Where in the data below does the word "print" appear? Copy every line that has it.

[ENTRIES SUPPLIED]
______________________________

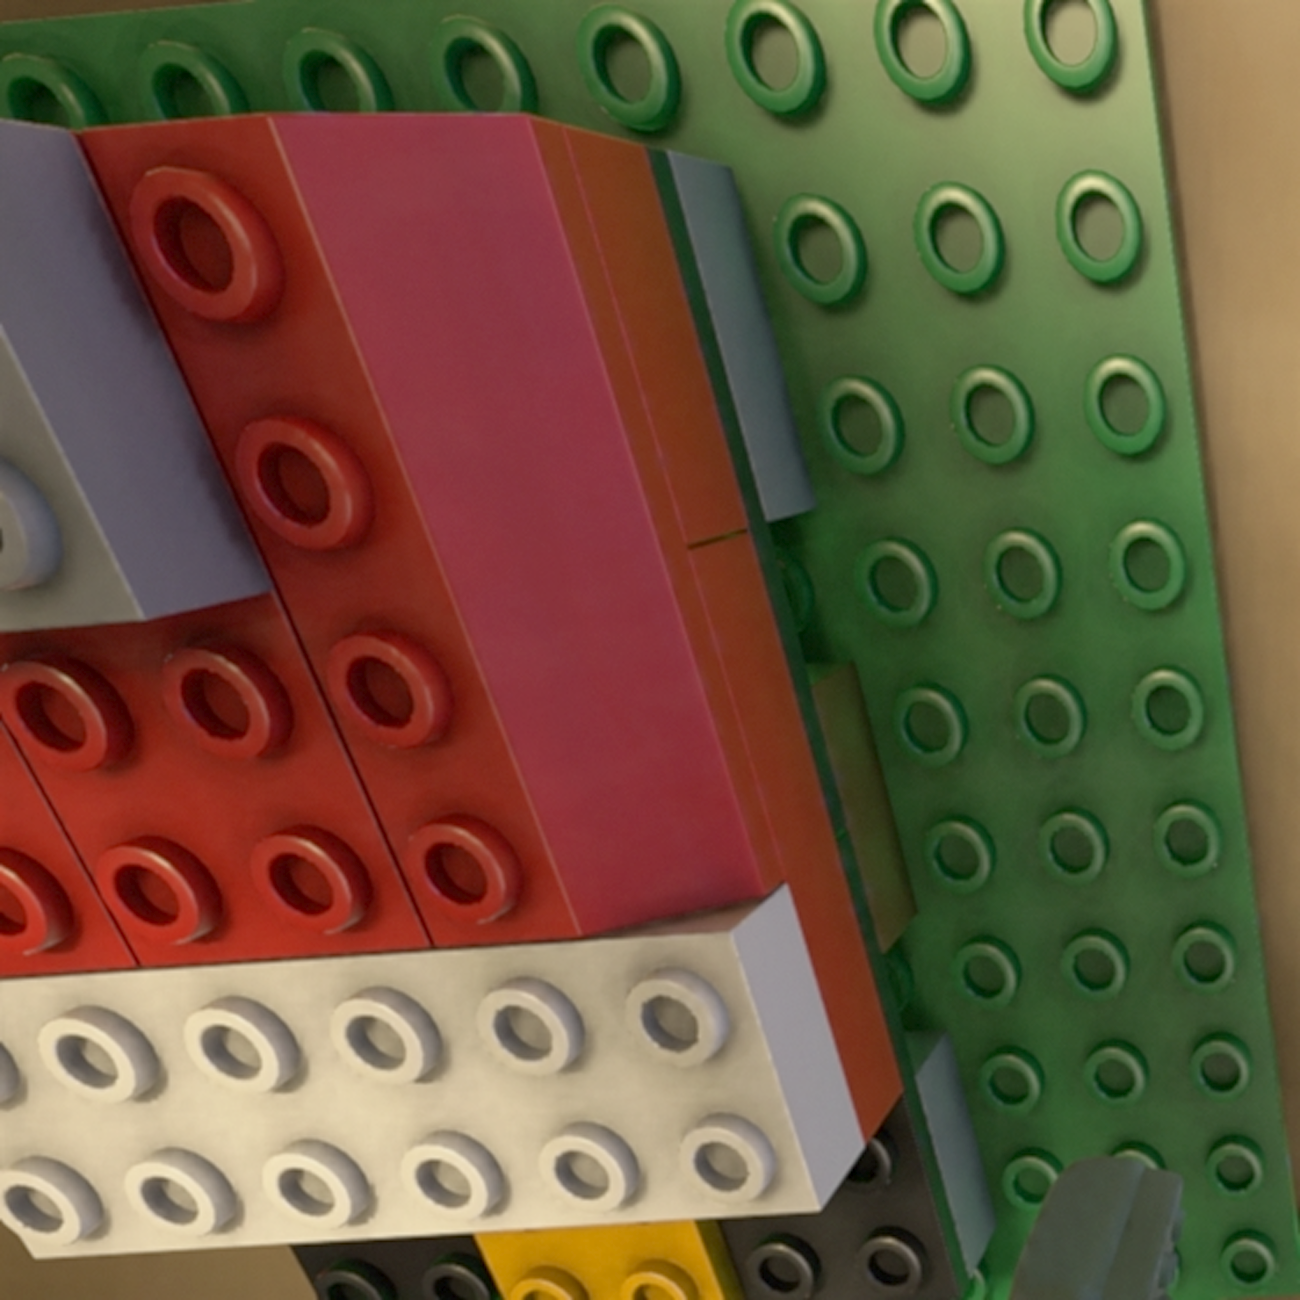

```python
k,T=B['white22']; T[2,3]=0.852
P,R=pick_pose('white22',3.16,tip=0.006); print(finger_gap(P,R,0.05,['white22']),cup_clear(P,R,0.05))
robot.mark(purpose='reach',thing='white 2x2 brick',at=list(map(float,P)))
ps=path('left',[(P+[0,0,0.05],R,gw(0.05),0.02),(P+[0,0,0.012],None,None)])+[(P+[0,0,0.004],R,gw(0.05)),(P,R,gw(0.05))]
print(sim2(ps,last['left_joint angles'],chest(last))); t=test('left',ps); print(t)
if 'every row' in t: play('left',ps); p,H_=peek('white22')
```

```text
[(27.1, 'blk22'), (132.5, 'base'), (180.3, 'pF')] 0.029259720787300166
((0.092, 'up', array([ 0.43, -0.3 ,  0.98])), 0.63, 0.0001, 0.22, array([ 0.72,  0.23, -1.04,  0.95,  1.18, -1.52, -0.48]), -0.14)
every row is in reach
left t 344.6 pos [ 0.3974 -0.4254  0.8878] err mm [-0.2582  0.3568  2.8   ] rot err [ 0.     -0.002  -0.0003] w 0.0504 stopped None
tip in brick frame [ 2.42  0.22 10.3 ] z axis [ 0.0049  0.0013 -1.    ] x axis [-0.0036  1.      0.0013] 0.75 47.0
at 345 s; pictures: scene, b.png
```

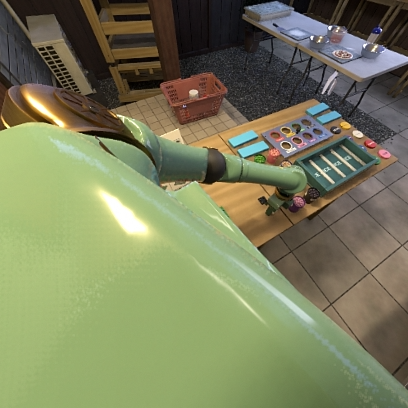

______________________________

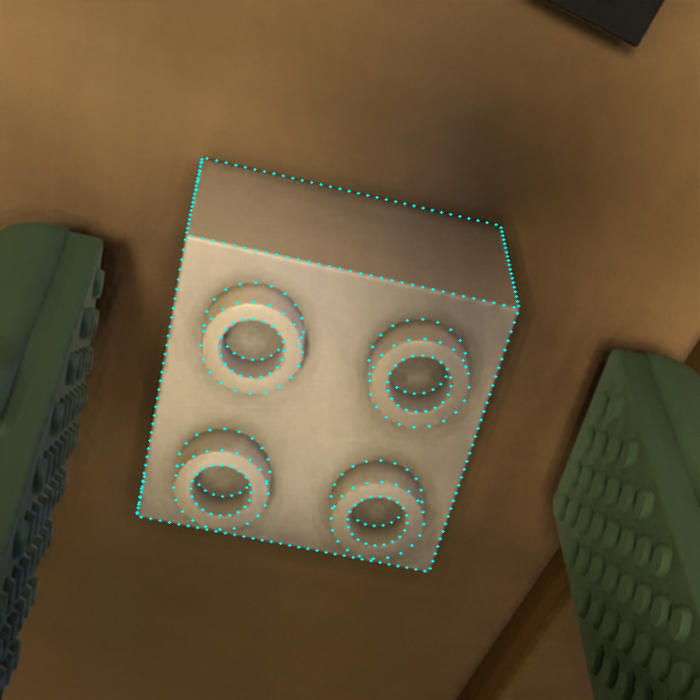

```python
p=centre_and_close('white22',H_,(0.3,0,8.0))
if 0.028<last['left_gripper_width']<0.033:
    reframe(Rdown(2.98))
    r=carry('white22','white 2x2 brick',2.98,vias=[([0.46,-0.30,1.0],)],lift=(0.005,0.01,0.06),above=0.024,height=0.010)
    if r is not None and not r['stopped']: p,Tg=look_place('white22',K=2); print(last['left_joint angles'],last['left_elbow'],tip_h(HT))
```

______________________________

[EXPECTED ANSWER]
P,R=pick_pose('white22',3.16,tip=0.006); print(finger_gap(P,R,0.05,['white22']),cup_clear(P,R,0.05))
print(sim2(ps,last['left_joint angles'],chest(last))); t=test('left',ps); print(t)
    if r is not None and not r['stopped']: p,Tg=look_place('white22',K=2); print(last['left_joint angles'],last['left_elbow'],tip_h(HT))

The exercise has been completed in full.